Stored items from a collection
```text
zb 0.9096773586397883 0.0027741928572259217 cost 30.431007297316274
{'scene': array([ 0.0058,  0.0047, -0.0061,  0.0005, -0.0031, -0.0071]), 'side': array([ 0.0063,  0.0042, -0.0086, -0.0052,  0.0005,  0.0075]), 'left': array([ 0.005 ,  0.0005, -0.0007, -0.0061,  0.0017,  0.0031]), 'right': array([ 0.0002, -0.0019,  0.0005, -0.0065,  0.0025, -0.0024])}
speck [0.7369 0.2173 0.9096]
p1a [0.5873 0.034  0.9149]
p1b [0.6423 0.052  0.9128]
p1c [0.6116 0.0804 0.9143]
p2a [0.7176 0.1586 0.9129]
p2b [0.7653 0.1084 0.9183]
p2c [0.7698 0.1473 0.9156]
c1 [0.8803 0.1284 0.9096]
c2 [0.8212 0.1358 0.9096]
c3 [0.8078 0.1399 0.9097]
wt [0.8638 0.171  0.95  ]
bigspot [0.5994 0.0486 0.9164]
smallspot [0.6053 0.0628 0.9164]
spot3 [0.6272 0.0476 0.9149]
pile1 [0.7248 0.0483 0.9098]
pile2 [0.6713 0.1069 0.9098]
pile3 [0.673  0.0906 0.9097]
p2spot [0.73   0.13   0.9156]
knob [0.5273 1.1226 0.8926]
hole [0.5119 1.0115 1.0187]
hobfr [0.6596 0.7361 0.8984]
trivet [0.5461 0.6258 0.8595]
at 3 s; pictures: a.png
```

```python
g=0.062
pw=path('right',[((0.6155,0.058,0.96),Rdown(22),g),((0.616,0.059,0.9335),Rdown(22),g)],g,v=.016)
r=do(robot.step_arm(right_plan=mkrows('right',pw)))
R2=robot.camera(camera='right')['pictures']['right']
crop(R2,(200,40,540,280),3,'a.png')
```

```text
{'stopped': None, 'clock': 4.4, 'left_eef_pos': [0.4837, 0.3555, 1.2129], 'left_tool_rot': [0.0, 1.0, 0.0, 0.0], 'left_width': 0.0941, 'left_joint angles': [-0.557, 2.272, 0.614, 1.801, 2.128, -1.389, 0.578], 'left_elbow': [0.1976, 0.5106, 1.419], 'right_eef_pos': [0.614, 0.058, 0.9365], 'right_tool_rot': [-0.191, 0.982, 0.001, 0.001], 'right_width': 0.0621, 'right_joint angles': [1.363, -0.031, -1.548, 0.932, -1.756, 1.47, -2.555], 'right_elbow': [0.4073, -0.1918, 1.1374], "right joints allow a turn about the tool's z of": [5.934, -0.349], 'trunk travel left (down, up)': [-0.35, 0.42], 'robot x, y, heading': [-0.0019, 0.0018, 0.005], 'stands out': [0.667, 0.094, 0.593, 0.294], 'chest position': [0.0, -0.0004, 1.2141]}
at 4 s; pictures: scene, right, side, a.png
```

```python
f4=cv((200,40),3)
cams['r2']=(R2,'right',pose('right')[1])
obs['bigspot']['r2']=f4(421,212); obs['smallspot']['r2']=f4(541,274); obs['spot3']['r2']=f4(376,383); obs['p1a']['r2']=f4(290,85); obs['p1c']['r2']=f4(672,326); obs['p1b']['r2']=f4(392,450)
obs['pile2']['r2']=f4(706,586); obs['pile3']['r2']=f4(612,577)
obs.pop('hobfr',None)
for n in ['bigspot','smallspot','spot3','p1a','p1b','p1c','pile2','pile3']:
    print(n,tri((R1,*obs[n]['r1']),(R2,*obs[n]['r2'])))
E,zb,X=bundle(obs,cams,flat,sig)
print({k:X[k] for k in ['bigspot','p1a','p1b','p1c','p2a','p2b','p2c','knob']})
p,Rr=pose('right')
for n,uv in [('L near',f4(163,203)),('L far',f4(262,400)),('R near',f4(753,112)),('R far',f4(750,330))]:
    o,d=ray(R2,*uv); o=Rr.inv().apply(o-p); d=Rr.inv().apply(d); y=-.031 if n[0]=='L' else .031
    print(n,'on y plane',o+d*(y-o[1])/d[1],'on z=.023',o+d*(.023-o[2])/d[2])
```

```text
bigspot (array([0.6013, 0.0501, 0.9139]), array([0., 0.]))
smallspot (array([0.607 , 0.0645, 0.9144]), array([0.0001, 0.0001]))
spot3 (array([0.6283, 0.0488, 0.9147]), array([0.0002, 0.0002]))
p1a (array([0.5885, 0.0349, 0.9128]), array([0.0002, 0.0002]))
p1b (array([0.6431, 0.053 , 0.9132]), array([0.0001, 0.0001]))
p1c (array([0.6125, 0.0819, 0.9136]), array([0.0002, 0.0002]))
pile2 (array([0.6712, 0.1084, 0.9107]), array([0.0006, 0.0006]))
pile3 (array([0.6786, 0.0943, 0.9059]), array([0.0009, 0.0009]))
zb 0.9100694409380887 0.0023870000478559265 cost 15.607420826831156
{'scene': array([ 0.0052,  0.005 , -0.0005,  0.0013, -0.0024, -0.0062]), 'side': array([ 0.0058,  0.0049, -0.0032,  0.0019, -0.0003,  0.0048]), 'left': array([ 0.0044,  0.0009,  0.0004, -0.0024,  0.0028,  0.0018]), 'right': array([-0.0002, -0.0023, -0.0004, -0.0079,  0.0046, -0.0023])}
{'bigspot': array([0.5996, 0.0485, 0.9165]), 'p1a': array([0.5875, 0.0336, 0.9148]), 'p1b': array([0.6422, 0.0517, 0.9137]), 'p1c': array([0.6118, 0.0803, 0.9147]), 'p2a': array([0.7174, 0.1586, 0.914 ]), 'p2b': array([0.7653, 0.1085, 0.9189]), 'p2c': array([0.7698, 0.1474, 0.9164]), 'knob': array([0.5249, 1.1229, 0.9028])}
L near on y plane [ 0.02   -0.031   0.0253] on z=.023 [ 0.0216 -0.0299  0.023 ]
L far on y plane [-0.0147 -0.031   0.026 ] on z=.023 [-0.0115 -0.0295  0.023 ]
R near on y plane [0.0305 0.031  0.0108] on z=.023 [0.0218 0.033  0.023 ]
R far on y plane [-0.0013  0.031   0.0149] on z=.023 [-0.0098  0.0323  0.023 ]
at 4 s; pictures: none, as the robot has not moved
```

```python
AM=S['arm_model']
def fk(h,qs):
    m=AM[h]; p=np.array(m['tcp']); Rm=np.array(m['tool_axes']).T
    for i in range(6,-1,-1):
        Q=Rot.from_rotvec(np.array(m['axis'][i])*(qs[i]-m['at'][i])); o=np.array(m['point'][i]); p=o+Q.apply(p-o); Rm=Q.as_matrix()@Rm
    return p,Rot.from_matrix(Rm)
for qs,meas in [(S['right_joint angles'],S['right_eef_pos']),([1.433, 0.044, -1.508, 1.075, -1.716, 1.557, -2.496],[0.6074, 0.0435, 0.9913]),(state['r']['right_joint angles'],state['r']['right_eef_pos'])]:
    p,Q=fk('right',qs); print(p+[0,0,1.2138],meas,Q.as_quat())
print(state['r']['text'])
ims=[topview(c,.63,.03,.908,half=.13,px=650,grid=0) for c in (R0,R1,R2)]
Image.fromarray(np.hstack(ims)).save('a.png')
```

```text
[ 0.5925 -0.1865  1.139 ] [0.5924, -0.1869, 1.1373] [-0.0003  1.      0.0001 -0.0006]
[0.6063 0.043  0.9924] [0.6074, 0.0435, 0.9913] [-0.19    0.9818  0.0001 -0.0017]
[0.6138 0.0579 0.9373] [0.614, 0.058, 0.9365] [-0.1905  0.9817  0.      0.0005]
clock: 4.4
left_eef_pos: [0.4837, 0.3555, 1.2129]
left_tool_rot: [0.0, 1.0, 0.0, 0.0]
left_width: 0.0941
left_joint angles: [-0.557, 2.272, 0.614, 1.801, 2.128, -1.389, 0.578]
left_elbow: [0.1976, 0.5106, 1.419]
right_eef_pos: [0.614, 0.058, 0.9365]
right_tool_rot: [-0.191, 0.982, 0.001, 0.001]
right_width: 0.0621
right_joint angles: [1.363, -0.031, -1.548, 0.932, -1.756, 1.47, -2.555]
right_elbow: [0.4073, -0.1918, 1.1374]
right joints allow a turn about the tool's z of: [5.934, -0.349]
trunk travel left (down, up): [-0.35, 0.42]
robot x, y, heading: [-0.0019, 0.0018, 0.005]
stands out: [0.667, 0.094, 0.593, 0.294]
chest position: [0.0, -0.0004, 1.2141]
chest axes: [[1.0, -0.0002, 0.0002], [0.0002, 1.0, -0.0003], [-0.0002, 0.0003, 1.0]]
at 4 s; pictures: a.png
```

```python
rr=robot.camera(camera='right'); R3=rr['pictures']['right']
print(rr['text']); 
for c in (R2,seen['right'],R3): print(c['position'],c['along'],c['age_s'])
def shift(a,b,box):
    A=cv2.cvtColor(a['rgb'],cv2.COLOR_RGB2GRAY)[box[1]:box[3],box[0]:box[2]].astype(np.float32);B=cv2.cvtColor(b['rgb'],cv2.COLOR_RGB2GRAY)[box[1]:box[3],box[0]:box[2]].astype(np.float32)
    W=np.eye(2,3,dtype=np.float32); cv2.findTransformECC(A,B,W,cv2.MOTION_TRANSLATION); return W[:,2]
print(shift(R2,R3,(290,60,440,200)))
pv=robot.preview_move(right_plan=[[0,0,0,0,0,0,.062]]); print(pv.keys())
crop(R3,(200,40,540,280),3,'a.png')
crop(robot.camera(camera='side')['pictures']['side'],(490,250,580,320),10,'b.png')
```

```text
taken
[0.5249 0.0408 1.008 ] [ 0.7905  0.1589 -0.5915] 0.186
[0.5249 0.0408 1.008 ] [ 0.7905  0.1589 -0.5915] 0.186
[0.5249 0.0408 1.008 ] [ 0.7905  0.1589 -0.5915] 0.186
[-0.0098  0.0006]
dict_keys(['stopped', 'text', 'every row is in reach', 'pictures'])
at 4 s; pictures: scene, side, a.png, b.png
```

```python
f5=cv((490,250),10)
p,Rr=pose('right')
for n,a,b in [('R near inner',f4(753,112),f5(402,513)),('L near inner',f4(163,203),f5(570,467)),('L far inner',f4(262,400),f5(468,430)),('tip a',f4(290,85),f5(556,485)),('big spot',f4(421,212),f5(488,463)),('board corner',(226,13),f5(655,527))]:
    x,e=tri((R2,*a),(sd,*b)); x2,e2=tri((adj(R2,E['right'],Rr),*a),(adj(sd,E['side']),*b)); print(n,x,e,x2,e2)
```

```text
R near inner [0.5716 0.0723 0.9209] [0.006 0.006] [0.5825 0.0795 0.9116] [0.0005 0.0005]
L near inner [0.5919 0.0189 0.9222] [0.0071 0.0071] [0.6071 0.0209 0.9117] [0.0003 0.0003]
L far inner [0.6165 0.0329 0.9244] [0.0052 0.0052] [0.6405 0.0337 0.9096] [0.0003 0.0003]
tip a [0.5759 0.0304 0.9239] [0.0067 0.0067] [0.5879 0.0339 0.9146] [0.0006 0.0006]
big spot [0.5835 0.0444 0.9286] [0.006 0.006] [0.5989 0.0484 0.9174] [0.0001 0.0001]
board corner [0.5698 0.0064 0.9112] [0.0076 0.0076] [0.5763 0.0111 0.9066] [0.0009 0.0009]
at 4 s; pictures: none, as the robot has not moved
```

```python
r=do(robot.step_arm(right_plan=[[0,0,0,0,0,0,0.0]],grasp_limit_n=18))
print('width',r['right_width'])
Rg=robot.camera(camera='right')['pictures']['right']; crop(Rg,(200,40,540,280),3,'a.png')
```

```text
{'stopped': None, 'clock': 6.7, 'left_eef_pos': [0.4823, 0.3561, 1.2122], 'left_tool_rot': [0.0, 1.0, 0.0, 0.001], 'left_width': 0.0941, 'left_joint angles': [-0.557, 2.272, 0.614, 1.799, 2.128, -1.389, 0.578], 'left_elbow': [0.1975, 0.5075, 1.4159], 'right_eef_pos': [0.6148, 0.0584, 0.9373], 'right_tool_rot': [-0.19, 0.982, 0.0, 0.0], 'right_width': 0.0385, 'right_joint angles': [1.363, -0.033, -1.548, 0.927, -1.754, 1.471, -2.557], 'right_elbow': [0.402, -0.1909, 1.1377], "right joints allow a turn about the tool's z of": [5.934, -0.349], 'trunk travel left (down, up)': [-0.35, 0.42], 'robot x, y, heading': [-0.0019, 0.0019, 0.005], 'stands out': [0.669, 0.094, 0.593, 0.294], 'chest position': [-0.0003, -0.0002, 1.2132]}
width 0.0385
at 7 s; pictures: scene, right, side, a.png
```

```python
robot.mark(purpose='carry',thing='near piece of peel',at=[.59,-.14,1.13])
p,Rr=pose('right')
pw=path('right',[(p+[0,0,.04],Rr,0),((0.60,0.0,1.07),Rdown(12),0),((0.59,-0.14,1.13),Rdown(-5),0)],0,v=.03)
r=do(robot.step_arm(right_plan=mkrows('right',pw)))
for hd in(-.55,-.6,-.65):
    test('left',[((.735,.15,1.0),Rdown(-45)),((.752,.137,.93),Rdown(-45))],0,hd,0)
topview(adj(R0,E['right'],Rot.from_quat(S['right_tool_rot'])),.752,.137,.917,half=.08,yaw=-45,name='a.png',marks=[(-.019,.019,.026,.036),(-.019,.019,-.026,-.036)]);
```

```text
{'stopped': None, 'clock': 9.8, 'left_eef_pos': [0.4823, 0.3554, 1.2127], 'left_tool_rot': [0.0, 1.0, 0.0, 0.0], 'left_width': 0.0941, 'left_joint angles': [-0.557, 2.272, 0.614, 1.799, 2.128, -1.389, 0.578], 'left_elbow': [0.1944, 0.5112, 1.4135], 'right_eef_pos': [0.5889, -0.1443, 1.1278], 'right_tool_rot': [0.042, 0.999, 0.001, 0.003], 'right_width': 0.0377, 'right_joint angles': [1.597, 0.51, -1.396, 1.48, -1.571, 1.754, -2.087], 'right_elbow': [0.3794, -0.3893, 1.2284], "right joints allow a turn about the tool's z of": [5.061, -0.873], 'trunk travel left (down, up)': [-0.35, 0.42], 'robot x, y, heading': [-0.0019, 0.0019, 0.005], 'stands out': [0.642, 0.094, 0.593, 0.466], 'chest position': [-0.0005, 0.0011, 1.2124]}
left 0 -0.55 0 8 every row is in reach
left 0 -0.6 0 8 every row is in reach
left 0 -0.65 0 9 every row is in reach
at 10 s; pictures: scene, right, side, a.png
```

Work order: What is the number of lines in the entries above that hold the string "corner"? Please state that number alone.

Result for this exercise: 2